Childhood was wild. Central America, barefoot, living in a van with my mentally unwell, radical feminist mother. She was traumatised. I was free on the outside, inside I was developing a nervous system that never felt safe.


If I’d done things “by the books” this whole time, I’d probably be dead. I learnt how to stay alive.


I’m a survivor. I’ve survived things people haven’t even seen in movies.


At 24, my diagnosis and brain scans confirmed Complex Post-Traumatic Stress Disorder.

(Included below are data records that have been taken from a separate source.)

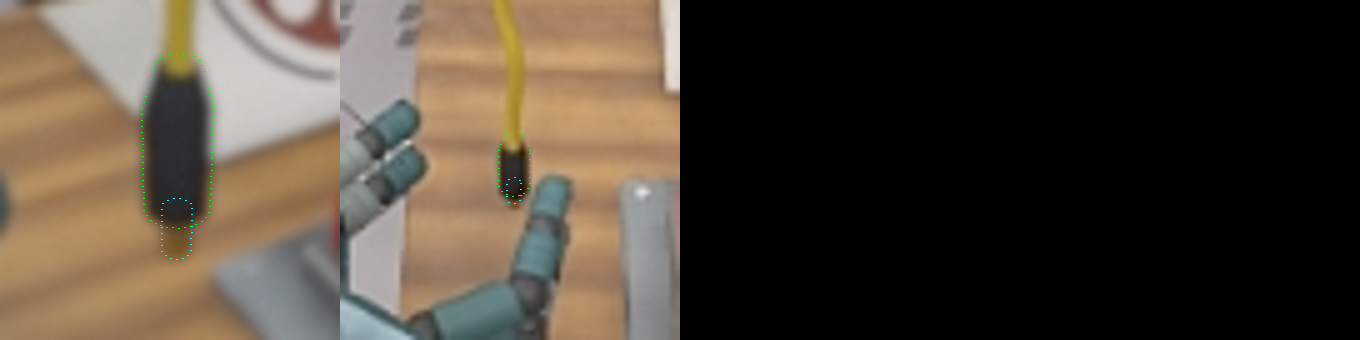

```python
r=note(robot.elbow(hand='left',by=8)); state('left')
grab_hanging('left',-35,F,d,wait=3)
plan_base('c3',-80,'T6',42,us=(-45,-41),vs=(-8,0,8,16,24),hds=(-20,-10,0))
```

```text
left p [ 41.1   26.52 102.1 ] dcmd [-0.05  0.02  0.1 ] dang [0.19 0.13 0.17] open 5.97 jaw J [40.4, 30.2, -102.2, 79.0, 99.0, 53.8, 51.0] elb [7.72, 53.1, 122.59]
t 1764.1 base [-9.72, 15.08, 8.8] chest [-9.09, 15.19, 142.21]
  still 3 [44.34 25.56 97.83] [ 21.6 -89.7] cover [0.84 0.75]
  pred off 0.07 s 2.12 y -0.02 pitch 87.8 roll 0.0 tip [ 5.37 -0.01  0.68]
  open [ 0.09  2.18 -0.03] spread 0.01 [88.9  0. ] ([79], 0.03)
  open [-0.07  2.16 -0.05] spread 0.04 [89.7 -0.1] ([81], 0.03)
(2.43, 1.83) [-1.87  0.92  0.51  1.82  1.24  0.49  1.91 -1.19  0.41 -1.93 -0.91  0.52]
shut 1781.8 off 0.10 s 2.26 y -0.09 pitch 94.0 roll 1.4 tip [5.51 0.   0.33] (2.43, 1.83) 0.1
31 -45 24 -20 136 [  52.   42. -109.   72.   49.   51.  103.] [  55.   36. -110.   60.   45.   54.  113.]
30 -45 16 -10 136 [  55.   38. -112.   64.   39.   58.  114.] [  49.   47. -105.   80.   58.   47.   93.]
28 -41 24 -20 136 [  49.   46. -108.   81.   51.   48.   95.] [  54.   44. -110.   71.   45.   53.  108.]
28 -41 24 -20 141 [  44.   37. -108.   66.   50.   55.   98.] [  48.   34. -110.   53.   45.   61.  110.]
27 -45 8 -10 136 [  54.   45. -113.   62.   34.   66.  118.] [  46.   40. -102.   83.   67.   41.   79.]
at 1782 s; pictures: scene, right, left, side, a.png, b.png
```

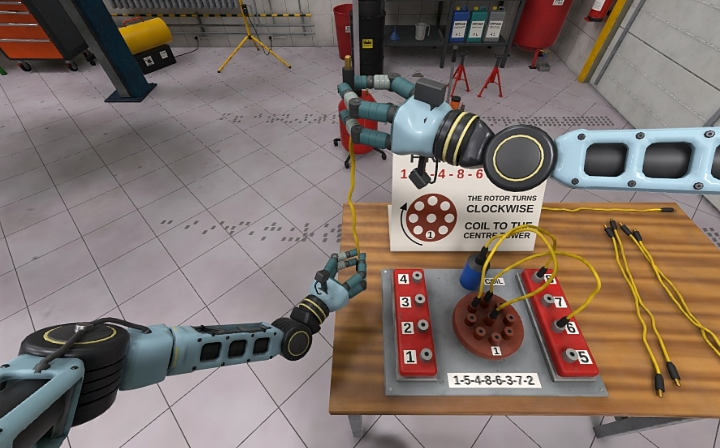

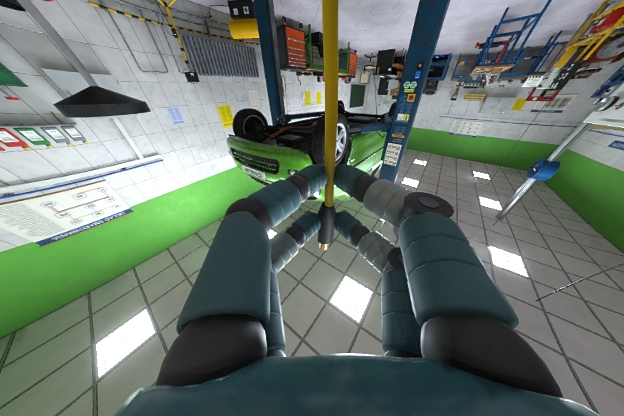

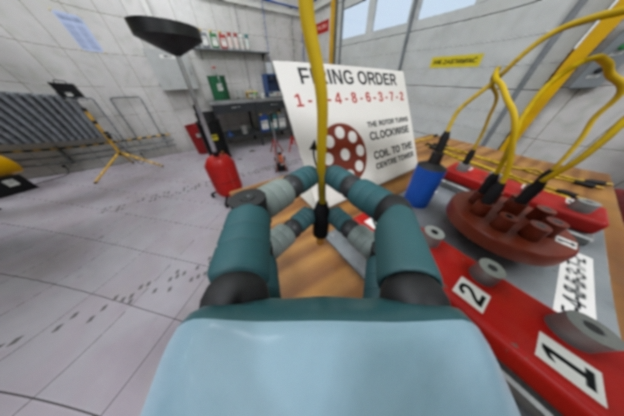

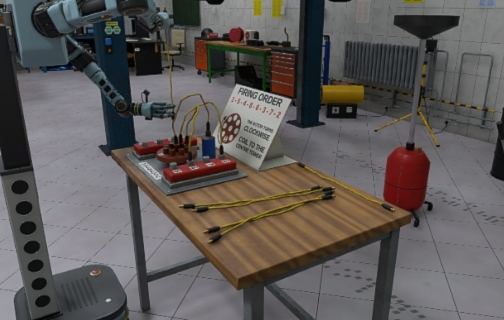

Developmental trauma affected the way I perceived the world and moved through it. How I felt my body in space, my boundaries, my sense of self. How others then received me and perceived me.


I lived without a mother from 17. Before that, I was parentified and treated as a scapegoat. The few male figures disappeared. No male protection.


The only brief maternal presence was my godmother, Joy - my middle namesake - cut away early. It’s her name I carry in Chelsea Joy Wellness, a reminder that love and guidance always come from spirit, and even lost connections can be living symbols of grace.


I’ve triumphed.


I put myself through three university degrees around the world and a host of wellness and holistic health trainings. I’ve moved to a multitude of cities across four countries alone, and built mini-businesses across wellness and luxury. I acknowledge this partly as an escape mechanism - but the fact is, it was all on my own.


I now immerse in further trainings across Europe in psychedelic therapy integration and Holotropic Breathwork to assist others in healing trauma. To deepen the methods I can support others with.


I’ve had an intimate relationship with pain. And have mastered transmuting pain into life.


To truly support others in their healing, you must have met your own pain head on and conversed with all parts of it. Because as a therapist, you can only guide people as far as you’ve gone yourself.


I’ve swum in the depths of darkness so I know the light. I’ve carried people through that same darkness. And through it all, what I know, what I’ve come to embody, is this:


At the end of it all, there’s nothing but light.